In the 1990s, people said that the internet would change everything. And one of the biggest online opportunities would be B2B (business to business). Companies would sell to each other via the web, cutting out the middleman.
I thought it was a great concept at the time, but perhaps it was a little overhyped. What seemed like a brilliant, multi-billion dollar idea was quietly forgotten about as share prices crashed, and the Credit Crunch laid the global economy low.
Alibaba is the leading B2B platform in the world
Today, Alibaba Holding (NYSE: BABA.US) is the leading B2B platform in the world. It has a market capitalisation of $193 billion. In 2015 it made a net profit of $24.2 billion — more even than Walmart. This is now the profitable retailer in the world. And, not surprisingly, it’s Chinese.
Everyone knows now that China is the workshop of the world. And just about any product that shops around the world sell is sourced from China. And Alibaba is the company that brings these manufacturers, and these shops, together. So it’s no surprise it makes quite a lot of money.
What’s more, Alibaba owns Taobao, which is the Chinese equivalent of Amazon and eBay. And Alipay, the firm’s online payments system, now accounts for half of all online transactions within China.
And it has companies like Tesco and Amazon in its sights
Contrast this with Tesco (LSE: TSCO). This is still, by far, Britain’s leading supermarket. It also sells more items online than any other business in Britain. I shop at Tesco every week, and I think it is still Britain’s best retailer. Yet, the problem is, it is making much less money than it used to. In 2016, analysts predict that this firm will make just 4.78p profit per share, putting in on a P/E ratio of 35.75.
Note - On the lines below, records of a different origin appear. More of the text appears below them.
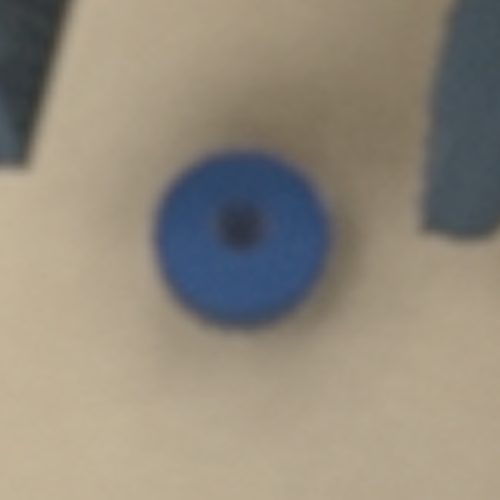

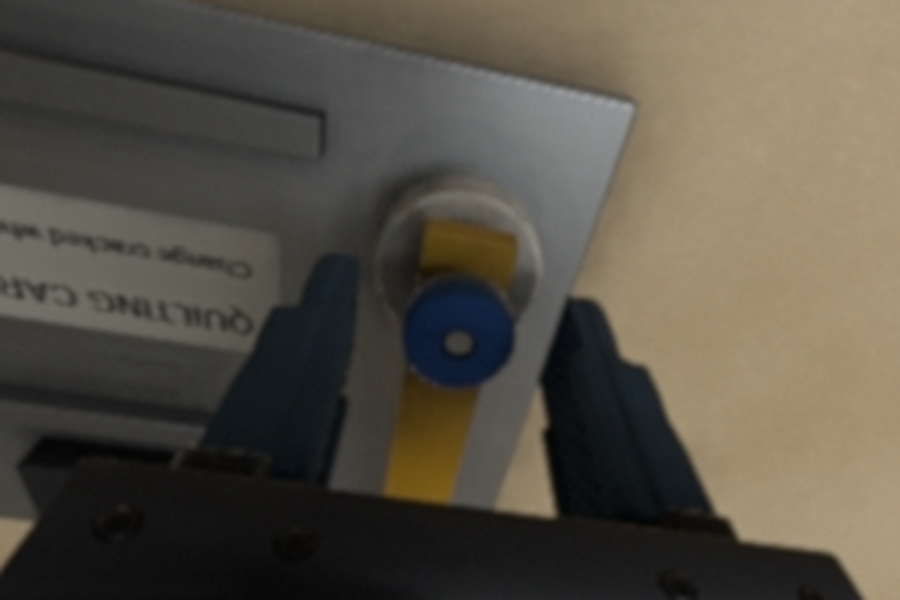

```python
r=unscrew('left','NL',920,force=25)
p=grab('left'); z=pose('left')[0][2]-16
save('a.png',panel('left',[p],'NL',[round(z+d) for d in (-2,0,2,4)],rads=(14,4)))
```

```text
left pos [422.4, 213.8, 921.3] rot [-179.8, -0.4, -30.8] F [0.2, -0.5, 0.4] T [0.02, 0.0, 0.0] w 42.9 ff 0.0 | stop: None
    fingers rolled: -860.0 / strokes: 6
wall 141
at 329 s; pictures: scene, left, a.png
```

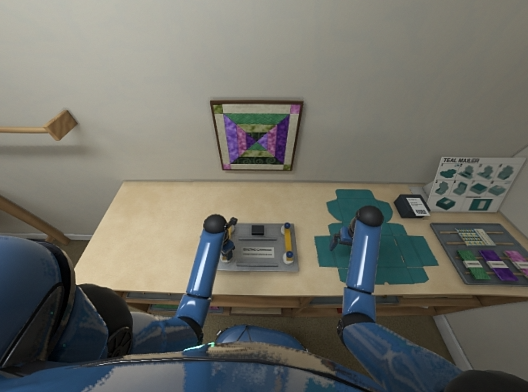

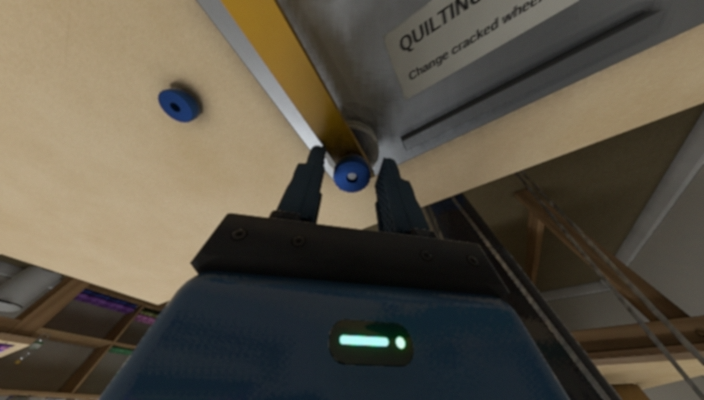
Tesco is no longer the screaming buy it once was, and for many reasons. The supermarket sector in the UK is now overcrowded. In this low-cost, deflationary world, it is companies like Aldi, Lidl and B&M which are growing.
The pace at which the world is changing is a little frightening. Clearly, the centre of gravity of the world is moving inexorably east. If Tesco is to have a better future, it must move with it. That’s why I was a little surprised that it has sold many of its operations in countries such as Thailand and South Korea. To remain one of the world’s leading retailers, it needs a foothold in emerging markets, following the example of businesses such as Unilever and GlaxoSmithKline.
And investors interested in this sector should also look east. Currently Amazon.com has the highest market capitalisation of any retailer. But, even now, it makes far less money than Alibaba.
I think it is only a matter of time before the market capitalisation of Alibaba overtakes Amazon. Investing, by its nature, is about looking to the future, not to the past. If you are thinking of dipping your toe into Far Eastern stocks, I would make Alibaba one of your picks. Because if any company can be called the future of retail, it is Alibaba.